Friday, January 24, 2014

Excessive force claims under Fourth Amendment less protective when police use tasers?

In Shocking the Conscience: What Police Tasers and Weapon Technology Reveal about Excessive Force LawAaron Sussman argues that excessive force jurisprudence under the Fourth Amendment has tended towards providing less protection for citizens who make excessive force claims against 
Taserpolice who have used tasers during an arrest. For such cases, Sussman prescribes a re-commitment to "the balancing standard" articulated by the Supreme Court in Graham v.
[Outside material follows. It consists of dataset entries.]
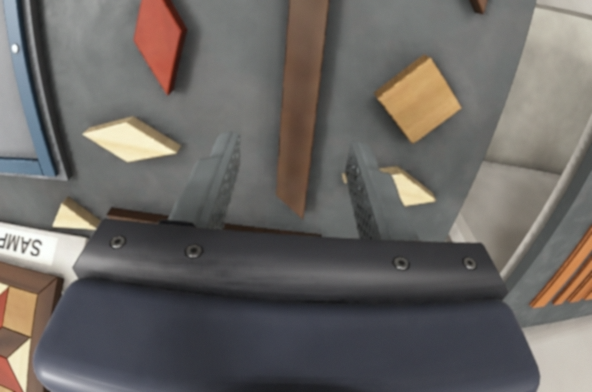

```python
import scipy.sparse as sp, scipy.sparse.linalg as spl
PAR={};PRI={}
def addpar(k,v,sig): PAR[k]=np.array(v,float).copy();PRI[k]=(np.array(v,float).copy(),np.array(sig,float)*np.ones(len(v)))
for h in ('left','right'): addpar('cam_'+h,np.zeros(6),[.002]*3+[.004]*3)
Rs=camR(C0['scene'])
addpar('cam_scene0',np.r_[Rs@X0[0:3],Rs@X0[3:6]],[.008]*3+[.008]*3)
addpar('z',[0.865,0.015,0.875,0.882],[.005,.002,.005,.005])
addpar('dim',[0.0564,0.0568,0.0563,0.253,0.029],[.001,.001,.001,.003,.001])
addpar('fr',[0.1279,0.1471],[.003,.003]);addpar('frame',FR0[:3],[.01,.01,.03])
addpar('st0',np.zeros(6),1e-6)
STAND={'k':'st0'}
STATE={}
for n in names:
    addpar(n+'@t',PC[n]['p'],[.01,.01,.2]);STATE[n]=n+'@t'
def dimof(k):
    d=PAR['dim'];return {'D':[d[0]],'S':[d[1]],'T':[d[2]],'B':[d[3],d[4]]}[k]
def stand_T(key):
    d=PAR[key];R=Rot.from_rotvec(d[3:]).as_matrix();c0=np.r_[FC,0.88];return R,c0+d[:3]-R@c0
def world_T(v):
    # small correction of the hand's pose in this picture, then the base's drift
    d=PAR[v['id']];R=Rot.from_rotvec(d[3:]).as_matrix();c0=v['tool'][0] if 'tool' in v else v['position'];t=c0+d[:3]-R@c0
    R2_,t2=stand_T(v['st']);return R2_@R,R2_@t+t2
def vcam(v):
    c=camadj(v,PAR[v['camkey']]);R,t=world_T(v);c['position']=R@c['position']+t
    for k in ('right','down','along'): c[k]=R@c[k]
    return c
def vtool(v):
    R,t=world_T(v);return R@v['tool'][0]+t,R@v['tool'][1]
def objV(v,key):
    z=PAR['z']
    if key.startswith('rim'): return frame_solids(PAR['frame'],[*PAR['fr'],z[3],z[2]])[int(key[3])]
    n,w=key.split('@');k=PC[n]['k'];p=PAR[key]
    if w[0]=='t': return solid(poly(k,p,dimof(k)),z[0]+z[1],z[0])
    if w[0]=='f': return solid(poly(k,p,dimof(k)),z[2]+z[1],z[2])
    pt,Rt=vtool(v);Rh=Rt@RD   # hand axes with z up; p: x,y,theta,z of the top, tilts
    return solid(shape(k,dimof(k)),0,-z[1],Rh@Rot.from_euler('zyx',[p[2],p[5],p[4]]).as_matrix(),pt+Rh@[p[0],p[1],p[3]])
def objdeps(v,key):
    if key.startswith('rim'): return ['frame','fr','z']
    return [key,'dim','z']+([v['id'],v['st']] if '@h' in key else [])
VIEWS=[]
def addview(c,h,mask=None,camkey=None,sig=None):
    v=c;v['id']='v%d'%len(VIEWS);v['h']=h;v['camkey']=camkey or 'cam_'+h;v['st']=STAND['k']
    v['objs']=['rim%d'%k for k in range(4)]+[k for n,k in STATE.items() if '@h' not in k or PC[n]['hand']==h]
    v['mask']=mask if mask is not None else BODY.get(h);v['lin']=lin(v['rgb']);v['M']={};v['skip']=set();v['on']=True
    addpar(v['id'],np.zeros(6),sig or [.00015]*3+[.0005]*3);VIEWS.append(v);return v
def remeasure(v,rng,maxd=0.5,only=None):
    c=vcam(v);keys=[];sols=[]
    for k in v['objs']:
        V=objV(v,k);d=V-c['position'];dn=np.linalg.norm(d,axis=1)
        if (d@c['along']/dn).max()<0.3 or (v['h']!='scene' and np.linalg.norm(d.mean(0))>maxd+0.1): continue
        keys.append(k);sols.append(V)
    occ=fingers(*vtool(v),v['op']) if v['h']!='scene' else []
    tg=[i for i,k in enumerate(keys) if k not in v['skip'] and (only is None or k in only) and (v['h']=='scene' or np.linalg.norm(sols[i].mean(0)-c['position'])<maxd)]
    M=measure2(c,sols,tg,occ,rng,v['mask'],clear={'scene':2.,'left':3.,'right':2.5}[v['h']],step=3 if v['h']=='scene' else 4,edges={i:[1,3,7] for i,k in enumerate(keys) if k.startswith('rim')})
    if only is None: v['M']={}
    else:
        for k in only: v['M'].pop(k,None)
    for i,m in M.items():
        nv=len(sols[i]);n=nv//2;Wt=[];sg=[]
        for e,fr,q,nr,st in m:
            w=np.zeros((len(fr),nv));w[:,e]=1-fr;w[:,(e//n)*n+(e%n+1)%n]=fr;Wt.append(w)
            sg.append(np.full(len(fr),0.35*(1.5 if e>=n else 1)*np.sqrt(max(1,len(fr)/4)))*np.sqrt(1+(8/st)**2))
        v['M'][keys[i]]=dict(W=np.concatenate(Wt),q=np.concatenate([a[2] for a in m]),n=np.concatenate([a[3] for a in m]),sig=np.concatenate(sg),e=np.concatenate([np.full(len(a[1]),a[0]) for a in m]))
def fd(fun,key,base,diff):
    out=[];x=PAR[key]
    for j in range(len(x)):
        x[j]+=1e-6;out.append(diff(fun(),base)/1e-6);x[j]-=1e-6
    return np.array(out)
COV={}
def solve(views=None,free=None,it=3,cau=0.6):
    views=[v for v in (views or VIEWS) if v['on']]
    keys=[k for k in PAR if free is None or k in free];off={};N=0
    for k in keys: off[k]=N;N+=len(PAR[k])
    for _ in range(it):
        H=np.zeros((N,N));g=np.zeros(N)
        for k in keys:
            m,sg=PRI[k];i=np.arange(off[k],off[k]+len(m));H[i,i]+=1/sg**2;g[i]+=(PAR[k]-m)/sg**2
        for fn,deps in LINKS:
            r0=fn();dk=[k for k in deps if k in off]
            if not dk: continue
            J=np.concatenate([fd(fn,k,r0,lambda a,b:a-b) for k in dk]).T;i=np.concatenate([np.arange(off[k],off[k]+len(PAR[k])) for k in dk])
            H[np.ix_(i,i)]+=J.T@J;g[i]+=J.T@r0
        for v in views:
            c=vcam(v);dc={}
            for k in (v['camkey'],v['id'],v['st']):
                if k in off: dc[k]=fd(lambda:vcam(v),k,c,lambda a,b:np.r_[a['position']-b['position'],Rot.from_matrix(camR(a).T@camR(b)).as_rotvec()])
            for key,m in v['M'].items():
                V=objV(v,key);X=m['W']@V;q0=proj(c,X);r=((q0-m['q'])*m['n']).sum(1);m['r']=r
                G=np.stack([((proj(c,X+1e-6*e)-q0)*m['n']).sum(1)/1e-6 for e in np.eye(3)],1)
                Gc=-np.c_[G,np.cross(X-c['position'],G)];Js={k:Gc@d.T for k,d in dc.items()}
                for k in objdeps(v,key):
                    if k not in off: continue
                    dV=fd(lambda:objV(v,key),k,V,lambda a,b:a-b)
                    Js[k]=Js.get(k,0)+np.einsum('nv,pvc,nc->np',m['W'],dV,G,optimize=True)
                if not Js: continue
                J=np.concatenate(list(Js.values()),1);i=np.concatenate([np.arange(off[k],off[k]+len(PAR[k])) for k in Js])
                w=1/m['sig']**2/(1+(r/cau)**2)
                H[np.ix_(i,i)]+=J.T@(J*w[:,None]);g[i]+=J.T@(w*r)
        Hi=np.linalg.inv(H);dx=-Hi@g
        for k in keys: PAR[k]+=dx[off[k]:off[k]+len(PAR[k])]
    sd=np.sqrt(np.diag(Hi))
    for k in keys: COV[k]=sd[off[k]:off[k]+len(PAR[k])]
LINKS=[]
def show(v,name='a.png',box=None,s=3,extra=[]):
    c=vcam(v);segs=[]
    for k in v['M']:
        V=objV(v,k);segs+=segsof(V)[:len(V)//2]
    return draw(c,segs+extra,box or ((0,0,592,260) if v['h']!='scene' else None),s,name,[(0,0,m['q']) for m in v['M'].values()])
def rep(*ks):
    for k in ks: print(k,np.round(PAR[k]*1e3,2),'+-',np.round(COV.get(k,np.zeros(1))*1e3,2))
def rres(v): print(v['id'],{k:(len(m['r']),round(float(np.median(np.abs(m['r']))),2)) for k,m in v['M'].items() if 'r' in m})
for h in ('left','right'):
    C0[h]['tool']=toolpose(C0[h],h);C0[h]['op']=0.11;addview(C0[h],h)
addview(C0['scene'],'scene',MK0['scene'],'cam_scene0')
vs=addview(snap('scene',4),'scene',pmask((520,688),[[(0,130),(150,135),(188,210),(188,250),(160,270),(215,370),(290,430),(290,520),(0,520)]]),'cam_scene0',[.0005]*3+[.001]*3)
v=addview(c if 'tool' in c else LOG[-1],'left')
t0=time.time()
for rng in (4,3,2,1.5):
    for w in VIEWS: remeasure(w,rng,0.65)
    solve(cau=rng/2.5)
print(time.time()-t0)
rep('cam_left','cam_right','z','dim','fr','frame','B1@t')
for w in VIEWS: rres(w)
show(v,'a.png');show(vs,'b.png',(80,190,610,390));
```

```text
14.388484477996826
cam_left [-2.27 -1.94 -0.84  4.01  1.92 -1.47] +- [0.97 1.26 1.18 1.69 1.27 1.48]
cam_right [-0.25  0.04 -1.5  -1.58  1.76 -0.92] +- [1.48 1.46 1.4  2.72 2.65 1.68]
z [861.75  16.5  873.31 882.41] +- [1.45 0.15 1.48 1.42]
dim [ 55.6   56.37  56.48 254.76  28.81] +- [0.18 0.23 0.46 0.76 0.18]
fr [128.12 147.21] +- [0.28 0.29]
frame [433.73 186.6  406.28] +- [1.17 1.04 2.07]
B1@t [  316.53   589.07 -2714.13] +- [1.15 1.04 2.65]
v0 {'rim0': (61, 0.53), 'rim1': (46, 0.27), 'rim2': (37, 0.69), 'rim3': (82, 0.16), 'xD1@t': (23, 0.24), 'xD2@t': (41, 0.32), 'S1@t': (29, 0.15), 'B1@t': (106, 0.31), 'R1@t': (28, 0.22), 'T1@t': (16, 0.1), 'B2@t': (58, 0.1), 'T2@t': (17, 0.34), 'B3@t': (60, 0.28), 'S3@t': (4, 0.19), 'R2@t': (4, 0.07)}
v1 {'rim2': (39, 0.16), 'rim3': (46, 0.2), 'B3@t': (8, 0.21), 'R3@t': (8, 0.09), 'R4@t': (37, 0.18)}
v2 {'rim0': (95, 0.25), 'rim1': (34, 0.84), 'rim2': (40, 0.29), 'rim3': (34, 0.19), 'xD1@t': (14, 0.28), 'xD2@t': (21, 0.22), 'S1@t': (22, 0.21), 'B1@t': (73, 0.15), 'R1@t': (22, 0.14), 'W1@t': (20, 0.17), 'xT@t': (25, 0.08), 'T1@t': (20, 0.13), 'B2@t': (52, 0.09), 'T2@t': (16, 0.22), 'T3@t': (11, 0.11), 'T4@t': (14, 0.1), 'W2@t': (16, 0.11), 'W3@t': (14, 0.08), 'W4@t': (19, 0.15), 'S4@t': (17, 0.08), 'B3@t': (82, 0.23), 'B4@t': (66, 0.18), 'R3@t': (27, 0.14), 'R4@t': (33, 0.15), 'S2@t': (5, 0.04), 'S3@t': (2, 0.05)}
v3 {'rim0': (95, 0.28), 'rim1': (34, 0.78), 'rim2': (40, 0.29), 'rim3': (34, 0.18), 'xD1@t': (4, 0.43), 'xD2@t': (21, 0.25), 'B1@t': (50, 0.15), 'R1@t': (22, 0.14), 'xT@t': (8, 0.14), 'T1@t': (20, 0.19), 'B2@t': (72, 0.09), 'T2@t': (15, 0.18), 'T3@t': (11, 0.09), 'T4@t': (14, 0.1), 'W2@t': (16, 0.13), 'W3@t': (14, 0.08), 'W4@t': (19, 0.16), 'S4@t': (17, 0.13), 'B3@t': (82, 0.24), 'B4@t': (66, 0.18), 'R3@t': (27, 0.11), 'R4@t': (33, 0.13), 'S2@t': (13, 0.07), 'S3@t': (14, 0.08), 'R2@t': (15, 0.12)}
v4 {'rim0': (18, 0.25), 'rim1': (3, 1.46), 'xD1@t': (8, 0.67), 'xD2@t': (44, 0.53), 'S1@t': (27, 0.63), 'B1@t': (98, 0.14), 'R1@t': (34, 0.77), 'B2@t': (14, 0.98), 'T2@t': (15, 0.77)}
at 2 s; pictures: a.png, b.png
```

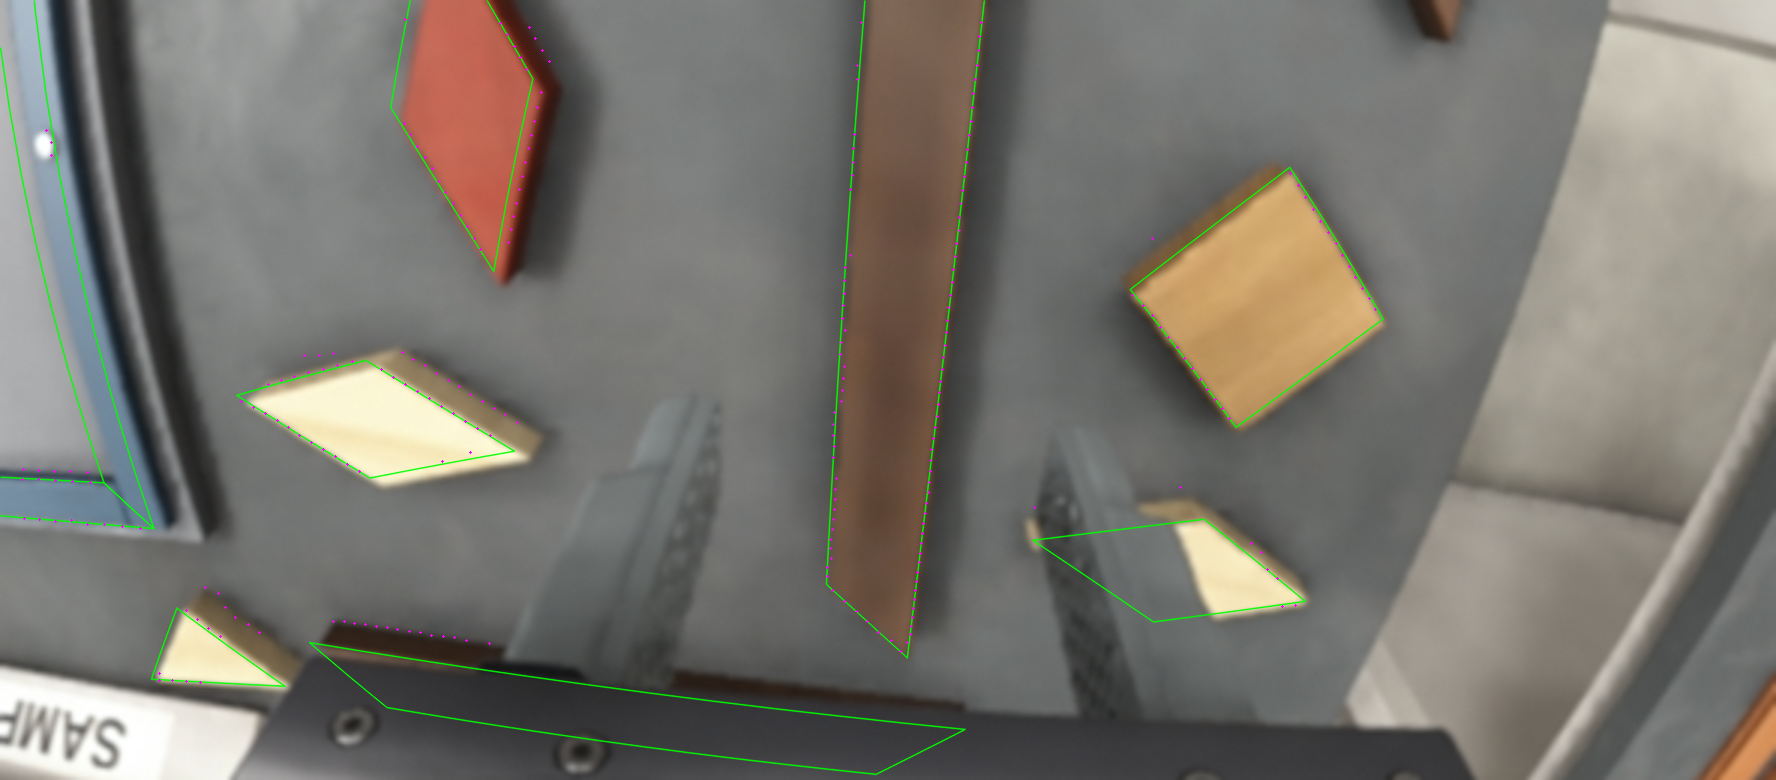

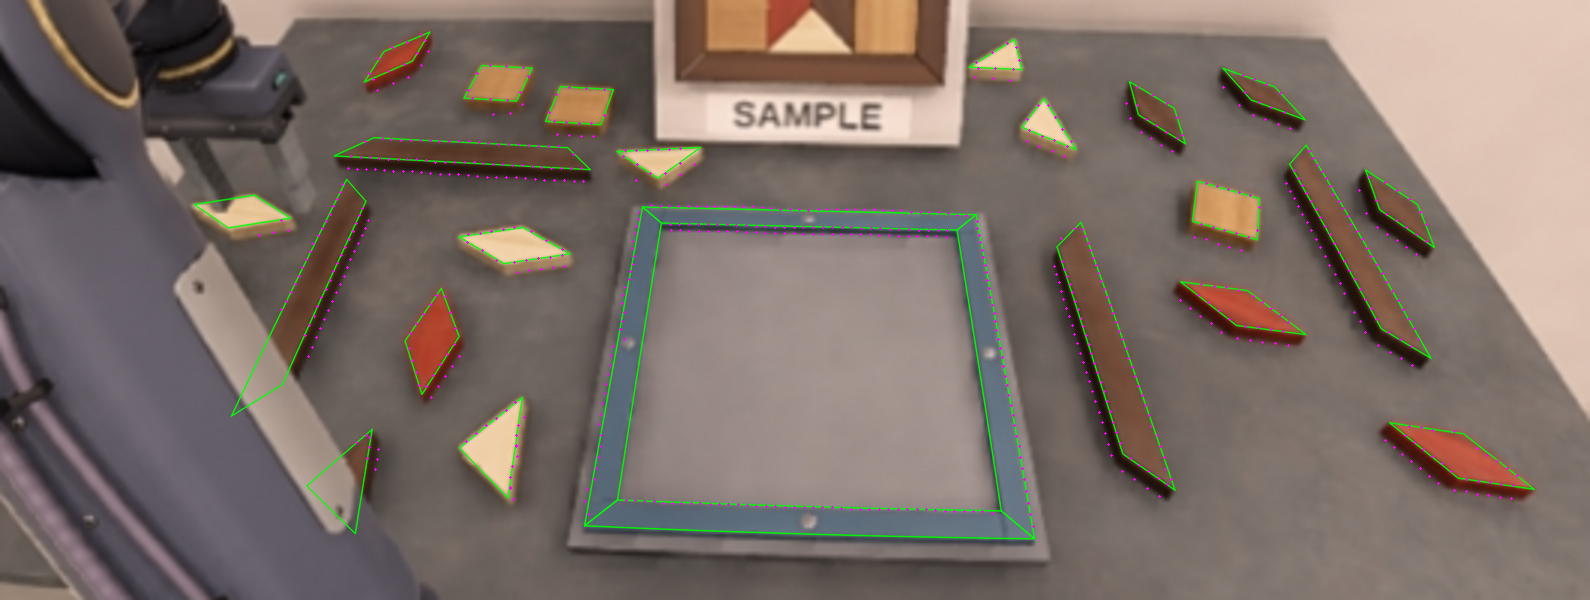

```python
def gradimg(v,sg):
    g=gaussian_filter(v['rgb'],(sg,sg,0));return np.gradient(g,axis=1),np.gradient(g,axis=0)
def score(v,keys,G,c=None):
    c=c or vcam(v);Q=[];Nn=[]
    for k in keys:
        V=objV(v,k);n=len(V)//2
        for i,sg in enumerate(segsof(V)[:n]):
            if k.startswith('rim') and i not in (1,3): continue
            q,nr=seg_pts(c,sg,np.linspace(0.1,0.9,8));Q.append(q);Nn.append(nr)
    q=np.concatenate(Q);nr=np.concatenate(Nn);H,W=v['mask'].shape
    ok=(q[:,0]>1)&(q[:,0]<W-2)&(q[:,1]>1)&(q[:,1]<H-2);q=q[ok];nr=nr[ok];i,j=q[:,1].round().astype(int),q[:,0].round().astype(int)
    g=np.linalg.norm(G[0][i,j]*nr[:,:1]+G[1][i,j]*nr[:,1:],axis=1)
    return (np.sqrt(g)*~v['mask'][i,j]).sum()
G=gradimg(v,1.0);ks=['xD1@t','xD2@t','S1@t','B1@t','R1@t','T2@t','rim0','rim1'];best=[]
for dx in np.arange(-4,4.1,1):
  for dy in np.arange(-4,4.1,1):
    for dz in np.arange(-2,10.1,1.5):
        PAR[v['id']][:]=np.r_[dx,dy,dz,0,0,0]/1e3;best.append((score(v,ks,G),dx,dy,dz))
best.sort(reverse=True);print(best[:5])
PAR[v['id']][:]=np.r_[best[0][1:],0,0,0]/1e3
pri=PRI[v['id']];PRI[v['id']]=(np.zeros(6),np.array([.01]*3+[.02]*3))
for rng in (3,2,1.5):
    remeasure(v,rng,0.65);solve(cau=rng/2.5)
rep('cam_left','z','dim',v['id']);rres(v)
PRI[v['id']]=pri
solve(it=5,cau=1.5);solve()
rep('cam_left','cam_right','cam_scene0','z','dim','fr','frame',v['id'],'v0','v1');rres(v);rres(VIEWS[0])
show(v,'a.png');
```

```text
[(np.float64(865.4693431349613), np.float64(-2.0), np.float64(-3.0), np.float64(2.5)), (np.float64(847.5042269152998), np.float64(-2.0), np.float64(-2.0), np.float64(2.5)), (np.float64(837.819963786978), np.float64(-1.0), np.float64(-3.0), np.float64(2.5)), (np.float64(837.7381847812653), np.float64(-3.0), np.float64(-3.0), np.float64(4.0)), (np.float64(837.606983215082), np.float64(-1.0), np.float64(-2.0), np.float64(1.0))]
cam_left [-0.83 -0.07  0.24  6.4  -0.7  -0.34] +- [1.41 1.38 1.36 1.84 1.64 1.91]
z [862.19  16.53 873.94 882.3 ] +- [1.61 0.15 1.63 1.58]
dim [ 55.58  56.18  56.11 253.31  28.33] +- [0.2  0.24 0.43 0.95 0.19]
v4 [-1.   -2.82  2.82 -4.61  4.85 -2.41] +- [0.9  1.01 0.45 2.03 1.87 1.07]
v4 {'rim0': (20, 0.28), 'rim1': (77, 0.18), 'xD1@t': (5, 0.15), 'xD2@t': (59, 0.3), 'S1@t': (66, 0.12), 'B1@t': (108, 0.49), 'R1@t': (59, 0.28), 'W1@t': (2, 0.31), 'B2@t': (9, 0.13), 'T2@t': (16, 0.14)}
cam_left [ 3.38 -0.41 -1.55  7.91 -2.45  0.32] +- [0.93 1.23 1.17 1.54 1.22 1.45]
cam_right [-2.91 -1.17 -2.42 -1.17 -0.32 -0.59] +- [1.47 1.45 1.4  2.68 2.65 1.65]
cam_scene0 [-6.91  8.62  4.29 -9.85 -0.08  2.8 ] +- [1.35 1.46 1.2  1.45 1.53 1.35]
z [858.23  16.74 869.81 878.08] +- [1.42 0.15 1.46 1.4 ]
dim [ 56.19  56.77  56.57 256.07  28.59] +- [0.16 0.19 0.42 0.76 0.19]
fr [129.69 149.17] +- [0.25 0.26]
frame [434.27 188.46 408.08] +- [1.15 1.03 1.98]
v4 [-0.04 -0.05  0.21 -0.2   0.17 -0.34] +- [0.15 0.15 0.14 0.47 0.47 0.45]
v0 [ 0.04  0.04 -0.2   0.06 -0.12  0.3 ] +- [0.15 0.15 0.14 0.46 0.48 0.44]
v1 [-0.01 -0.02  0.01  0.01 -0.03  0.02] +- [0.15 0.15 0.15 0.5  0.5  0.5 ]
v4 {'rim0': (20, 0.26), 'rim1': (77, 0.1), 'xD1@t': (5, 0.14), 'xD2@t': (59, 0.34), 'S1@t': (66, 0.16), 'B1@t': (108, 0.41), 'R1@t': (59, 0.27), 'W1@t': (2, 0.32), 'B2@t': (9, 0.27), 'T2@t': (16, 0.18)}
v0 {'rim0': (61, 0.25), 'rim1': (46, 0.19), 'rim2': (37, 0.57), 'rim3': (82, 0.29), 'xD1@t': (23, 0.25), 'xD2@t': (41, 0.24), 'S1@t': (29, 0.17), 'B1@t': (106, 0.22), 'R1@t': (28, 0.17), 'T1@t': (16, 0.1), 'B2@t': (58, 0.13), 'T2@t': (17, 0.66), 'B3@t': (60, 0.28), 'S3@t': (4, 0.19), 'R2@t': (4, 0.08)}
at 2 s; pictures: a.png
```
Conner, 490 U.S. 386 (1989); and, (2) a more "reality-based approach" to qualified immunity claims. 

The Fourth Amendment protects "[t]he right of the people to be secure in their persons... against unreasonable searches and seizures[.]" According to the Graham Court, excessive force claims fall under the Fourth Amendment's protection against "unreasonable...seizures." Id. at 395.  Whether the use of a taser is "unreasonable" requires balancing "the nature and quality of the intrusion on the individual's Fourth Amendment interests [on account of being tased] against the countervailing governmental interests at stake." Id. at 396. (Internal quotations omitted). This inquiry "depends not only on when [a seizure] is made, but also on how it is carried out." Importantly, the Graham Court wrote: 

The "reasonableness" of a particular use of force must be judged from the perspective of a reasonable officer on the scene...With respect to a claim of excessive force, the same standard of reasonableness at the moment applies: Not every push or shove, even if it may later seem unnecessary in the peace of a judge's chambers, violates the Fourth Amendment. The calculus of reasonableness must embody allowance for the fact that police officers are often forced to make split-second judgments—in circumstances that are tense, uncertain, and rapidly evolving—about the amount of force that is necessary in a particular situation.

 

As in other Fourth Amendment contexts, however, the "reasonableness" inquiry in an excessive force case is an objective one: the question is whether the officers' actions are "objectively reasonable" in light of the facts and circumstances confronting them, without regard to their underlying intent or motivation. An officer's evil intentions will not make a Fourth Amendment violation out of an objectively reasonable use of force; nor will an officer's good intentions make an objectively unreasonable use of force constitutional. Id. at 396-97. (Internal citations and quotations omitted).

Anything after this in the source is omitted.